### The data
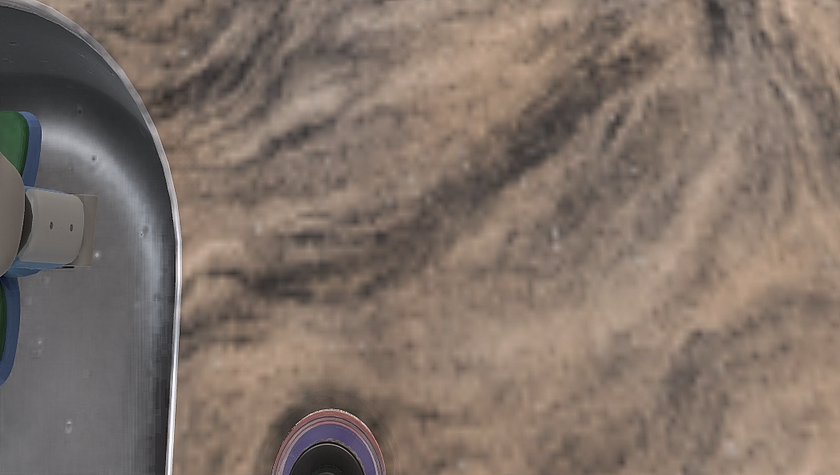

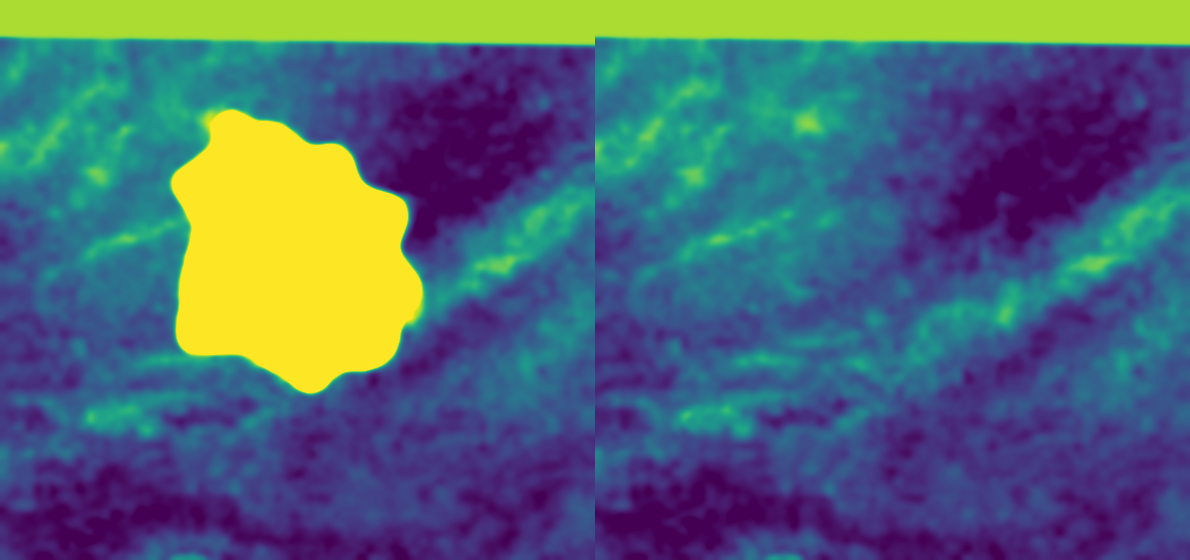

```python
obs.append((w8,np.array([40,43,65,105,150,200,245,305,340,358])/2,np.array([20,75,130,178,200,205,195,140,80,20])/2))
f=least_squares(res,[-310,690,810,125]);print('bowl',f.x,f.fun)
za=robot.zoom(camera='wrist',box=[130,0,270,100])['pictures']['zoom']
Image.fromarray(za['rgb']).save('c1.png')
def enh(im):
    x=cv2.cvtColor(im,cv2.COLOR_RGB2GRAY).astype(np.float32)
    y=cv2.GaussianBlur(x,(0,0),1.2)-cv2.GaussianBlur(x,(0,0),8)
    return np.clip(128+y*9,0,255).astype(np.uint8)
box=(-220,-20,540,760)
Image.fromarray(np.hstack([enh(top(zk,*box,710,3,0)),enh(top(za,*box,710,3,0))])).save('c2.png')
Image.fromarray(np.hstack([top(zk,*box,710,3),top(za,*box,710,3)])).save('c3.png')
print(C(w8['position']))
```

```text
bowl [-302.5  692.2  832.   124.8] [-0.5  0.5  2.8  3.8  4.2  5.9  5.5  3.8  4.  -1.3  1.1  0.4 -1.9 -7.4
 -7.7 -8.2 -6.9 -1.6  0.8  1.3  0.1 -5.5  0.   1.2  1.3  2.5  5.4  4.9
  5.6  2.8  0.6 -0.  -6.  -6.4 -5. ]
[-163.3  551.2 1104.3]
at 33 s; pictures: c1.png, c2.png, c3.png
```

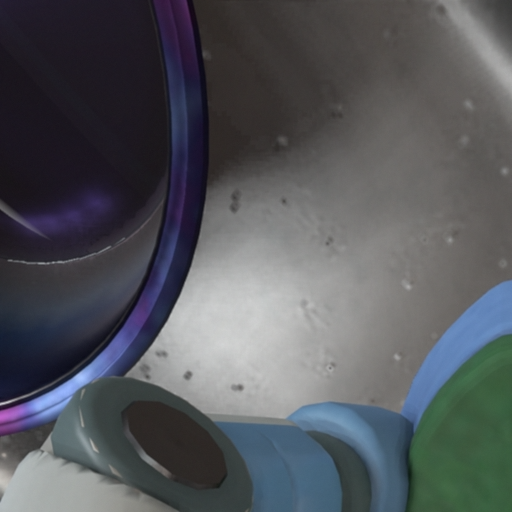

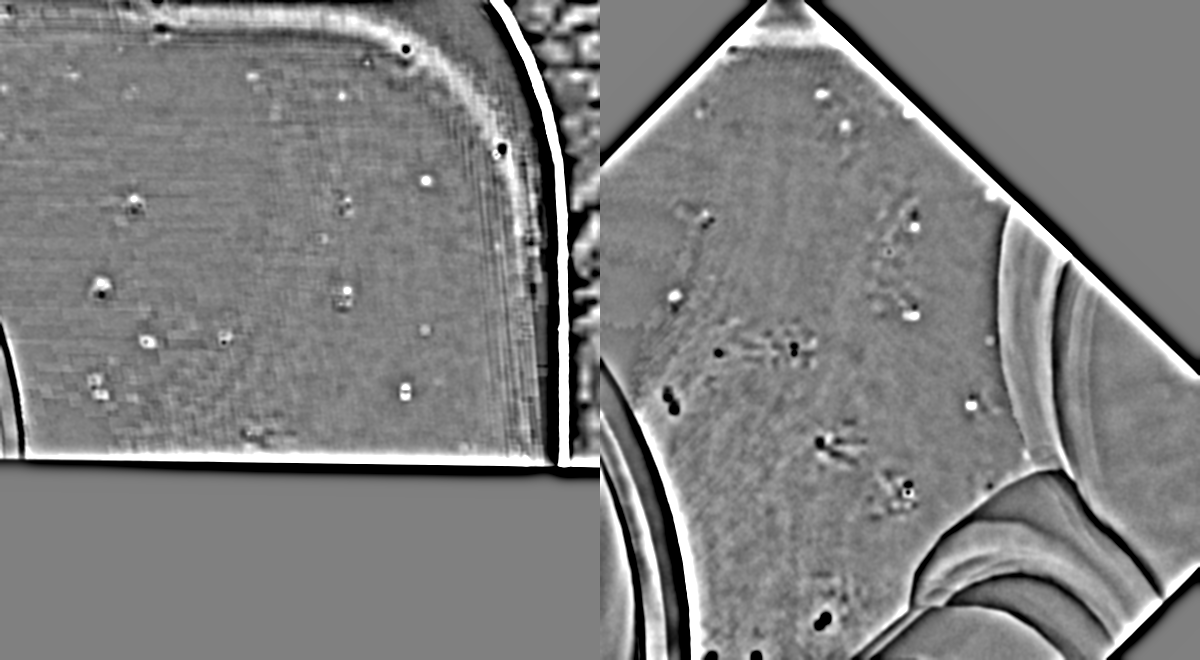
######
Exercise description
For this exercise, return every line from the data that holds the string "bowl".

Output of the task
f=least_squares(res,[-310,690,810,125]);print('bowl',f.x,f.fun)
bowl [-302.5  692.2  832.   124.8] [-0.5  0.5  2.8  3.8  4.2  5.9  5.5  3.8  4.  -1.3  1.1  0.4 -1.9 -7.4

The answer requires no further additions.